What does it take to power a social search index with over a trillion total posts and hundreds of terabytes of data? Facebook search quality and ranking engineer Ashoat Tevosyan shared a peek under the Graph Search hood in a post on the Facebook Engineering page yesterday.
Tevosyan highlighted the challenges facing Facebook as they gave users the ability to search posts in Graph Search, a feature added last week:
“Facebook's underlying data schema reflects the needs of a rapidly iterated web service. New features often demand changes to data schemas, and our culture aims to make these changes easy for engineers. However, these variations makes it difficult to sort posts by time, location, and tags as wall posts, photos, and check-ins all store this information differently.”
Facebook sorts and indexes on over 70 different types of data kept in a production SQL database. Their search engine, Unicorn, is an inverted index framework with capabilities including index building and data retrieval; raw data is converted and separated into two parts to work within it. Document data contains the post data Facebook uses to rank results, while the inverted index is more typical of a traditional search index, in that it goes through each post to determine which hypothetical search filters match.
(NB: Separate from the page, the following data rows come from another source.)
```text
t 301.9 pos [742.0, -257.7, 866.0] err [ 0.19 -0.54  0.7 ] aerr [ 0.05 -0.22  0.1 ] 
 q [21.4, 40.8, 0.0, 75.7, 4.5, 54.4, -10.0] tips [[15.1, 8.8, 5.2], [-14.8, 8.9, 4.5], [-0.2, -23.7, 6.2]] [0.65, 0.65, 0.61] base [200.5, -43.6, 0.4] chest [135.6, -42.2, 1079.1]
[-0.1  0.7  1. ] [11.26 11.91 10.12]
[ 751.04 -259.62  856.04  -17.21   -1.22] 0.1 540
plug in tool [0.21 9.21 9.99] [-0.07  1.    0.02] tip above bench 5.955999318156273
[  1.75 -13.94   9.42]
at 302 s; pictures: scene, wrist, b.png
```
The Graph Search posts index is much larger than any other at Facebook, Tesovyan wrote. They had to move from RAM (which worked well for the smaller indices) to solid-state flash memory to accommodate the more than 700 terabytes of data in the posts index.
For a bit of perspective, consider that Amazon, with its over 59 million active customers, has about 42 terabytes of data to deal with. YouTube, where over 100 million videos are watched daily, holds at least 45 terabytes of video in their database. Google is mum on the size of their database, though we know they answer over a billion queries daily. Each query is stored and over the course of just a year, Google packs away data for over 365 billion queries. Even back in 2008, they were processing 20,000 terabytes of data daily.
The ability to search posts was born out of a company Hackathon, he explained.
“My second day as a Facebook intern coincided with a company-wide Hackathon, and I spent the night aiming to implement a way for my friends and me to find old posts we had written. I quickly discovered that the project was much more challenging than I had first anticipated. However, the engineering culture at Facebook meant that I was supported and encouraged to continue working on it, despite the scope of the project. The majority of the work--infrastructure, ranking, and product--has been accomplished in the past year by a few dozen engineers on the Graph Search team,” Tevosyan wrote.
Tevosyan also shared the fact that Facebook uses over 100 distinct ranking features in their post result scoring, in order to serve up the most relevant Graph Search content to users. Before a query reaches that ranking system, though, it is rewritten, which “involves tacking on optional clauses to search queries that bias the posts we retrieve towards results that we think will be more valuable to the user.”